Naviraiense
- Full name: Clube Esportivo Naviraiense
- Nickname(s): Jacaré do Cone Sul (Southern Cone's caiman)
- Founded: 25 November 2005; 19 years ago
- Ground: Virotão
- Capacity: 2,717
- President: Ronaldo Silva Botelho
- League: Campeonato Sul-Mato-Grossense Série A
- 2022: Sul-Mato-Grossense, 2nd of 10
| Home colours | Away colours |

= Clube Esportivo Naviraiense =

Football club in Naviraí, Brazil

Clube Esportivo Naviraiense, also known as Naviraiense, are a Brazilian football team from Naviraí, Mato Grosso do Sul.

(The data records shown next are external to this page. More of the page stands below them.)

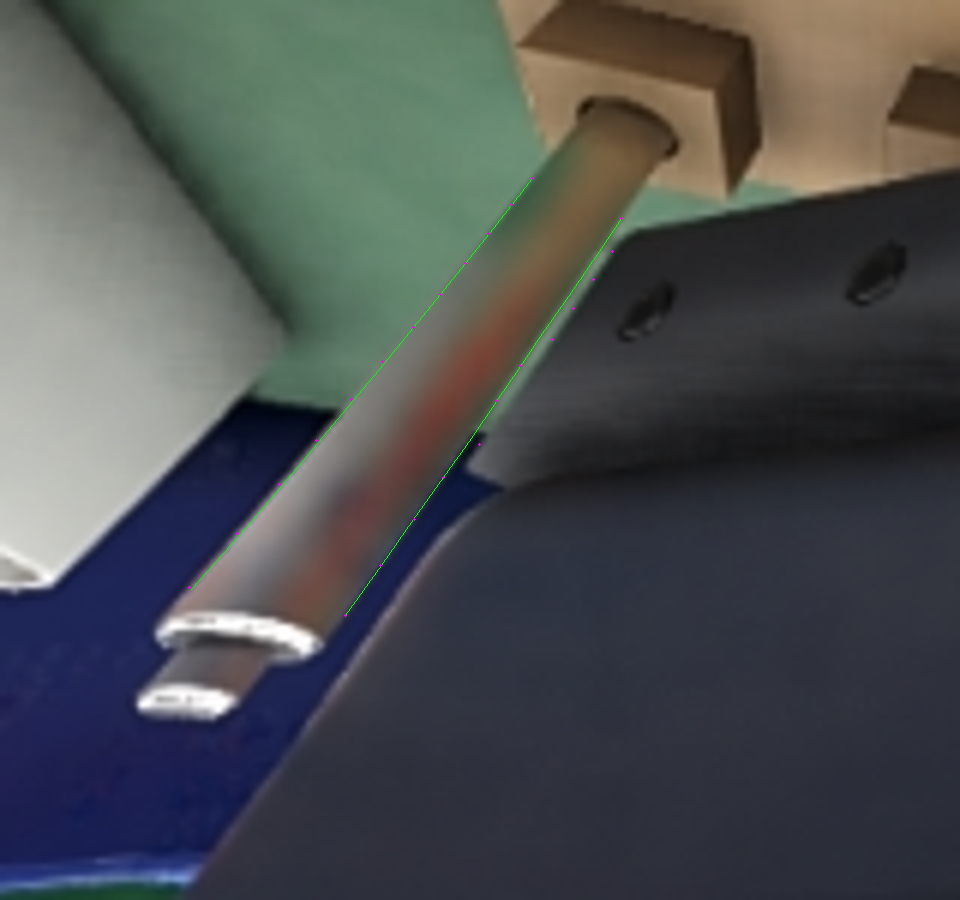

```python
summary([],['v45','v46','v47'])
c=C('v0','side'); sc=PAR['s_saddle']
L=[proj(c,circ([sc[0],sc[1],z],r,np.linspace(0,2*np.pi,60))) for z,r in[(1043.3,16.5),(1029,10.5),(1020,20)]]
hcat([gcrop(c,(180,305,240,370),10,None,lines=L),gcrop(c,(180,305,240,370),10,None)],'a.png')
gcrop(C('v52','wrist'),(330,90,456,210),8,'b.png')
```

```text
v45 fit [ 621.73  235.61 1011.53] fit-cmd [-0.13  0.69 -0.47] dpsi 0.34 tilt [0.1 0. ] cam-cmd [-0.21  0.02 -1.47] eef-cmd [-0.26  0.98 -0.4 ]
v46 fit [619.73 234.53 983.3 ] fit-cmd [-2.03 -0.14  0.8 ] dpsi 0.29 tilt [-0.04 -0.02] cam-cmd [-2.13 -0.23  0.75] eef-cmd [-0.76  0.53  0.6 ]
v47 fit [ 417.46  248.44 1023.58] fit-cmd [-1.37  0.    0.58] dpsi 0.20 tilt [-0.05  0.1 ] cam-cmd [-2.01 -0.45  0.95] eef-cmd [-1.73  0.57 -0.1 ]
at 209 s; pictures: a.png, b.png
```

They competed in the Série D in 2009.

==History==
Clube Esportivo Naviraiense were founded on 25 November 2005. They won the Campeonato Sul-Matogrossense Série B in 2007, and the Campeonato Sul-Matogrossense in 2009, when they beat Ivinhema in the final. Naviraiense competed in the Série D in 2009 when they were eliminated in the first stage of the competition.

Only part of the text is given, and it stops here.